Apart from the general story line, three unrelated things stuck out relating to how religion is perceived, sexism and what was seen as socially acceptable.
In a conversation between Madame Lefranncois and the pharmacist Monsieur Homais, Lefranncois call the pharmacist ungodly for having no religion but Homais disputes this saying, “I do have a religion, my own religion; …Unlike them, I worship God! I believe in the Supreme Being, in a Creator, whoever he may be, I don’t really care, who has put us here on earth to perform our duties as citizens and family men; but I don’t need to go into a church and kiss a silver platter and reach into my pocket to fatten a pack of hambugs who eat better than we do! Because one can honor him just as well in a forest, in a field, or even by gazing up at the ethereal vault, like the ancients. My own God is the God of Socrates, Franklin, Voltaire, and Beranger!” Additionally, they had to throw in a Jew comment: “a mere trifle; but there’s no hurry; whenever you like; we’re not Jews!”
And, what’s an 1800’s novel without some sexism!? Charles says, “only, this afternoon, my wife was a bit upset. Women, you know – the least little thing troubles them! Especially my wife! And one would be wrong to oppose it, since their nervous systems are much more impressionable than ours” as if to say that women are biologically different such that they cannot handle any sort of trauma without having a nervous breakdown or being having fainting spells, which they assume most women of the time do. On page 110, we see Charles speaking to his mother, the Senior Madame Bovary, as they contemplate how to get Emma out of her depression. Madame insists that Emma just needs something to do with her hands, something to keep her busy and feel as though she has some worthwhile things to do during the day.

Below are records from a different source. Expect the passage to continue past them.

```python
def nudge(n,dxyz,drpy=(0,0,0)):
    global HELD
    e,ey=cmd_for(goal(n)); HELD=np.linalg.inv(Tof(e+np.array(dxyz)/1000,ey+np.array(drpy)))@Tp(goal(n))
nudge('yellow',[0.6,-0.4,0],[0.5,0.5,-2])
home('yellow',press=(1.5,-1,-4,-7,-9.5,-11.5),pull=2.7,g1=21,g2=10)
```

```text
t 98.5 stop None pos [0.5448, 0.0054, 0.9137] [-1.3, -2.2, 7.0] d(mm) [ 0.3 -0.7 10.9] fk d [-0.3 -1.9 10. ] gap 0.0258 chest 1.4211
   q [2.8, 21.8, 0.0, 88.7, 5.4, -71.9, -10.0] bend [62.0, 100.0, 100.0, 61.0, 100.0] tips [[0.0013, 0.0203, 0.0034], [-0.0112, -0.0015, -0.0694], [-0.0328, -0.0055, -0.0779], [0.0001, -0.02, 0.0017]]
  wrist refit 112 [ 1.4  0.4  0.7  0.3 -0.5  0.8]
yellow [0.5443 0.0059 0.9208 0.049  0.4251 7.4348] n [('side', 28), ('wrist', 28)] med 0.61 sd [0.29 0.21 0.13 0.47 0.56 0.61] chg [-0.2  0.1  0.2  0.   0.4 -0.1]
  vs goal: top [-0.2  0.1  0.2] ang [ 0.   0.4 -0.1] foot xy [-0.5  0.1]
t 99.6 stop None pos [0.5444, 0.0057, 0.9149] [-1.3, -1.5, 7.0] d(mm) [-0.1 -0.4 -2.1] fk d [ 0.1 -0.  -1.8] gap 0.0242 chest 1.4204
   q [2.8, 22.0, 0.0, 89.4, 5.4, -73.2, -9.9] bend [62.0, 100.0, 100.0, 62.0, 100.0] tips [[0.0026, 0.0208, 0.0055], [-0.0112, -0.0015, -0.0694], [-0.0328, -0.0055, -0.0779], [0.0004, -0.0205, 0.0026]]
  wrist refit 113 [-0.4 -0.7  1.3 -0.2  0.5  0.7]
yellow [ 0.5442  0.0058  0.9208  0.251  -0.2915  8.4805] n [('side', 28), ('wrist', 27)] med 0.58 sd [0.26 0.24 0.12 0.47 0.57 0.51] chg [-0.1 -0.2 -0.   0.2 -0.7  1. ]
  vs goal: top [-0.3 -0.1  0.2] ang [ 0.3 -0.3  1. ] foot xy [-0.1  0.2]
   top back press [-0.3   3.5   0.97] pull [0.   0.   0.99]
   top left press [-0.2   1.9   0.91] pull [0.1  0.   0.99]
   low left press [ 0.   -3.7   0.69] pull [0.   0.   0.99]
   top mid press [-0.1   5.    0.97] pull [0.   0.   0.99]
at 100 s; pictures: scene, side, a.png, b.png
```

But that wasn’t enough; they had to prevent her from being exposed to such evil and unholy things as books, especially because Emma has no religion and therefore can probably be easily influenced by dark subject matter. For this reason, Madama Bovary had Emma’s library subscription terminated without her knowledge.
Finally, again with the 1800’s, the issue of alcohol consumption comes up and instead of taking the route of “his body, his business,” the apothecary says that “drunkenness ought to be severely dealt with! I’d like to see them list on the door of the town hall, every week, on a special board, the names of all those who have intoxicated themselves with alcohol during the week.”

One last thing that struck me but that I don’t have the best explanation for occurred on page 130. Rodolphe is attempting a conversation with Emma in which he explains “that these irresistible attractions had their source in some previous existence.” He goes on to tell her how much she means to him but that he assumes that while he will carry his memories of her everywhere, he will probably be forgotten in her memories when their time together is up. Emma never disputes this argument. During this entire conversation, there are interjections every other line from Monsieur Derozerays’s speech. In order to fully understand what Rodolphe is trying to say, you must read every other line. Is the purpose of this writing style to literally make the reader read between the lines or is it used to show Emma’s disinterest by allowing the speech to come through to steal some of the reader’s attention?

1 comment:

  1. Very interesting questions - please bring it up in class during the discussion!